When asked about churn, Gordon said the ARGUS business typically sees growth retention “in and around or above 95%,” with churn mainly in long-tail customers such as funds that come and go. He also said data experienced somewhat higher churn last year but that the company has a strategy to address it, while VMS retention is “incredibly high,” with performance more often reflected in upsell and downsell activity than churn.
Outlook, cash generation, and capital returns
Chhabra said guidance is presented on an organic basis for continuing operations only (excluding the appraisal business). He outlined a growth framework in which approximately 80% of growth is expected to come from volume and pricing, and 20% from new logos. He said software is expected to remain the strongest grower with “solid high single-digit growth,” while ARGUS Intelligence is expected to grow at double-digit rates within that category, offset by headwinds from other software categories being resolved onto the platform over time.

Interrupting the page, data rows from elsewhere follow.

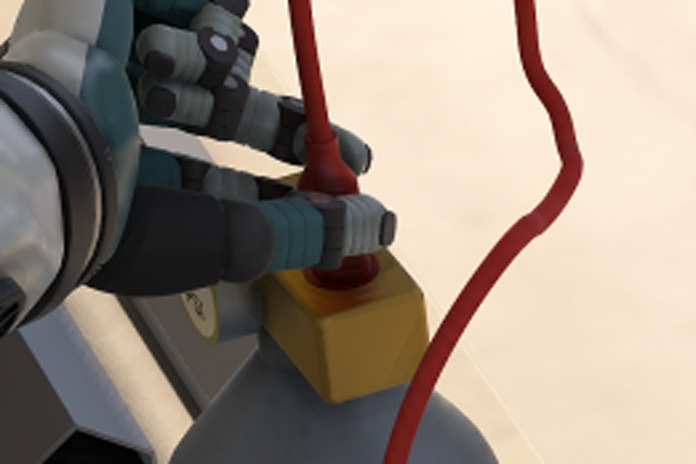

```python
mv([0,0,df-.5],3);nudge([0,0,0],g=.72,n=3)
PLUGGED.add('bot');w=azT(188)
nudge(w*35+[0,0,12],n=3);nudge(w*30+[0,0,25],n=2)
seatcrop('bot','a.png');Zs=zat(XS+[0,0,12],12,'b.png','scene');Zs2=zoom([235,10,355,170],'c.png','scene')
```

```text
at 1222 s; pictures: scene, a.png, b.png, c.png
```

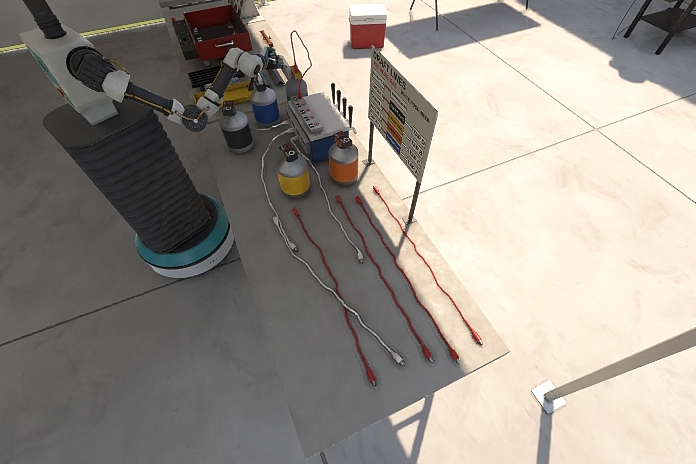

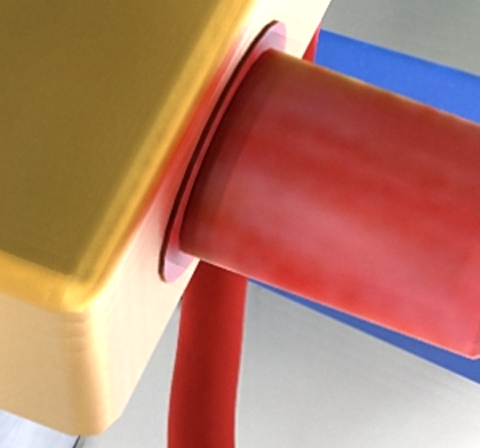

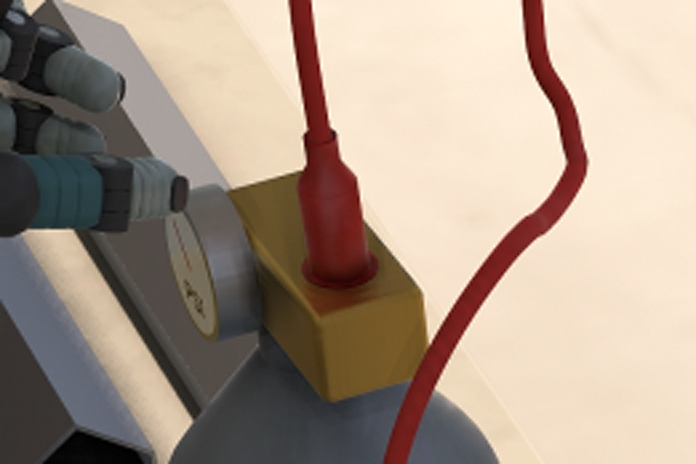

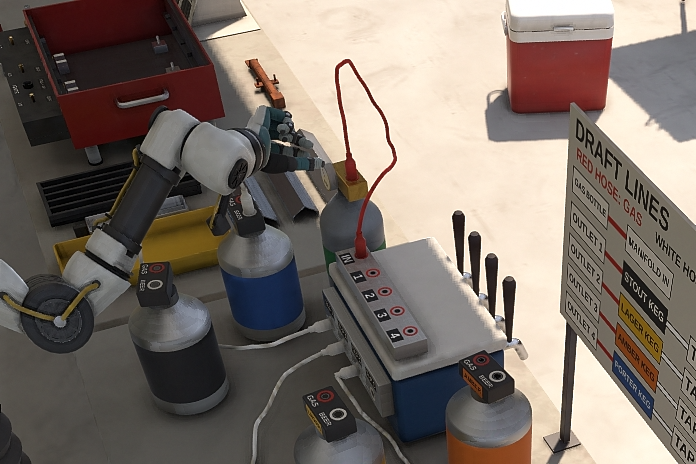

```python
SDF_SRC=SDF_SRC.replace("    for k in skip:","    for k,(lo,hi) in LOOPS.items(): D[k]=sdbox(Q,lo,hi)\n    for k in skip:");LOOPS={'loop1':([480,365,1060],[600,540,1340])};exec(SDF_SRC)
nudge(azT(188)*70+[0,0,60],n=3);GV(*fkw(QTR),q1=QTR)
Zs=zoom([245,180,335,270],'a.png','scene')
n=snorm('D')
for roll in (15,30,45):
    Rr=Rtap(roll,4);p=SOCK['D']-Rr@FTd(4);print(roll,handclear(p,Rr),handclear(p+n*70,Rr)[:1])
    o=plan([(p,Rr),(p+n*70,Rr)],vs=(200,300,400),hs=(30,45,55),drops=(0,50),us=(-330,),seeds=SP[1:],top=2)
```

Chhabra said the company is not underwriting a market rebound for VMS, and expects sustained growth consistent with current market conditions. He added that data has opportunities for improvement, with progress expected to build over the next couple of quarters. Management said guidance may be updated as additional divestitures are completed.
On margins, management said it expects sustained adjusted EBITDA margin expansion driven primarily by operating efficiencies and expense management, reflecting recent cost actions. In Q&A, Chhabra agreed with an analyst’s characterization that margin expansion should progress steadily through 2026 as the company works toward the margin profile discussed at its Investor Day for 2027.

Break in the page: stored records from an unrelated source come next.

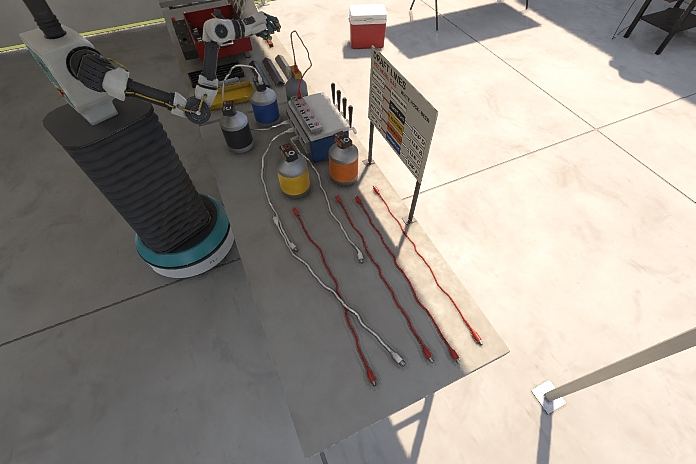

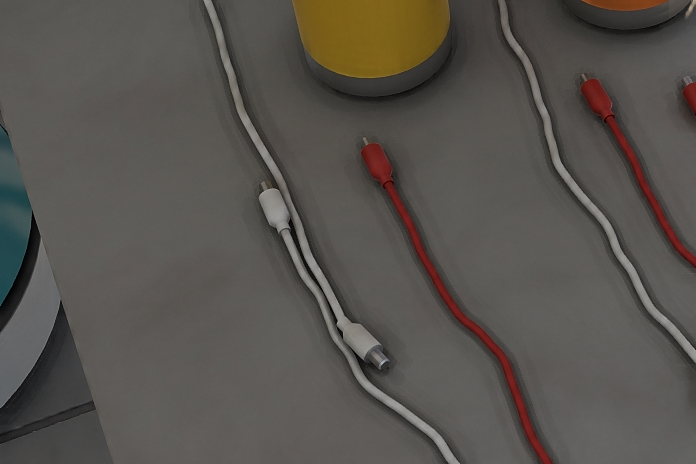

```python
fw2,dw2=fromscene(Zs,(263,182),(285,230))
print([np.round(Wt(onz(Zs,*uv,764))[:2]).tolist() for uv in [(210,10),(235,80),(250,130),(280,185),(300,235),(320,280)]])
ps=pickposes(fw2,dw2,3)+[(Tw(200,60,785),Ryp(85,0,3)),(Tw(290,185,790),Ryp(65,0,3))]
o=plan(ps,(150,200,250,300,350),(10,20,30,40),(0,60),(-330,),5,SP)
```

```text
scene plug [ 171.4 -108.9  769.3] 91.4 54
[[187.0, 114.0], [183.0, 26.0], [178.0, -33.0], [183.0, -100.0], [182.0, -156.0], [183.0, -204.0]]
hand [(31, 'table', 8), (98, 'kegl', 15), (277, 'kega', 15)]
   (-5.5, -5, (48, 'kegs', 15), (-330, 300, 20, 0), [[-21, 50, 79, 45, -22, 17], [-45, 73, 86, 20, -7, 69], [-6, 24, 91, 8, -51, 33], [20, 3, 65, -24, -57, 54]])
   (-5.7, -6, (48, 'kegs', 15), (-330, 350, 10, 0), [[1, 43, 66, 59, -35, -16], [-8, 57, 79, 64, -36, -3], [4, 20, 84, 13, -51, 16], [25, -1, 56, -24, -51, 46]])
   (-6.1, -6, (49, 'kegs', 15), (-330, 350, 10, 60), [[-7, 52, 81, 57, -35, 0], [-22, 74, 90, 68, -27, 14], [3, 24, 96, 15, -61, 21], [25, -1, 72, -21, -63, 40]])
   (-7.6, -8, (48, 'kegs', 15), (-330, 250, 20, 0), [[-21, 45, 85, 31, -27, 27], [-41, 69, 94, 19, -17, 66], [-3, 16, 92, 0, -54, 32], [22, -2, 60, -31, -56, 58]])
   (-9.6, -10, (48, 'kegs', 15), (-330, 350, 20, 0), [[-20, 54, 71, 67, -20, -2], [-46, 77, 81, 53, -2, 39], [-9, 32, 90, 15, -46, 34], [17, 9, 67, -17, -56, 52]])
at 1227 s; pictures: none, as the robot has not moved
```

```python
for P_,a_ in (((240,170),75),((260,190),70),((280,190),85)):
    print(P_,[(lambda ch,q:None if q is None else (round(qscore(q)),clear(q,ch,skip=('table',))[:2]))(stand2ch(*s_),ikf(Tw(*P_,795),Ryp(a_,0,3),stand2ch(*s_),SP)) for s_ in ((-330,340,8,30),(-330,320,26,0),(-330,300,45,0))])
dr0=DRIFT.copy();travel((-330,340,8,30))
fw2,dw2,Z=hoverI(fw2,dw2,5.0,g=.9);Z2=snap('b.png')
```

Executives also emphasized cash generation and balance sheet flexibility. Chhabra said Q4 continued a pattern of strong cash generation with “double-digit growth driven by record conversion,” and said the company expects to move toward a funded debt-to-EBITDA target of roughly 2.5x over time.
On capital returns, Gordon said the board approved an increase to annual plans, giving Altus flexibility to deploy up to CAD 800 million during the year through methods including its normal course issuer bid and potential substantial issuer bids. Management said it is evaluating ways to return up to an additional CAD 450 million to shareholders within the first half of 2026, with a plan to be in the market over the next 100 days. Gordon added that Altus views the current market environment as an attractive opportunity to allocate capital into its own shares.
About Altus Group (TSE:AIF)
Altus Group Ltd operates in the Canadian real estate sector. Its services can be summed up as advisory services, software and data solutions to the property and real estate industry. The company has three reportable segments namely Altus Analytics, Commercial Real Estate Consulting, and Geomatics. It generates maximum revenue from the Commercial Real Estate Consulting segment. A part of its revenue is also derived from the United States, Europe, and the Asia Pacific.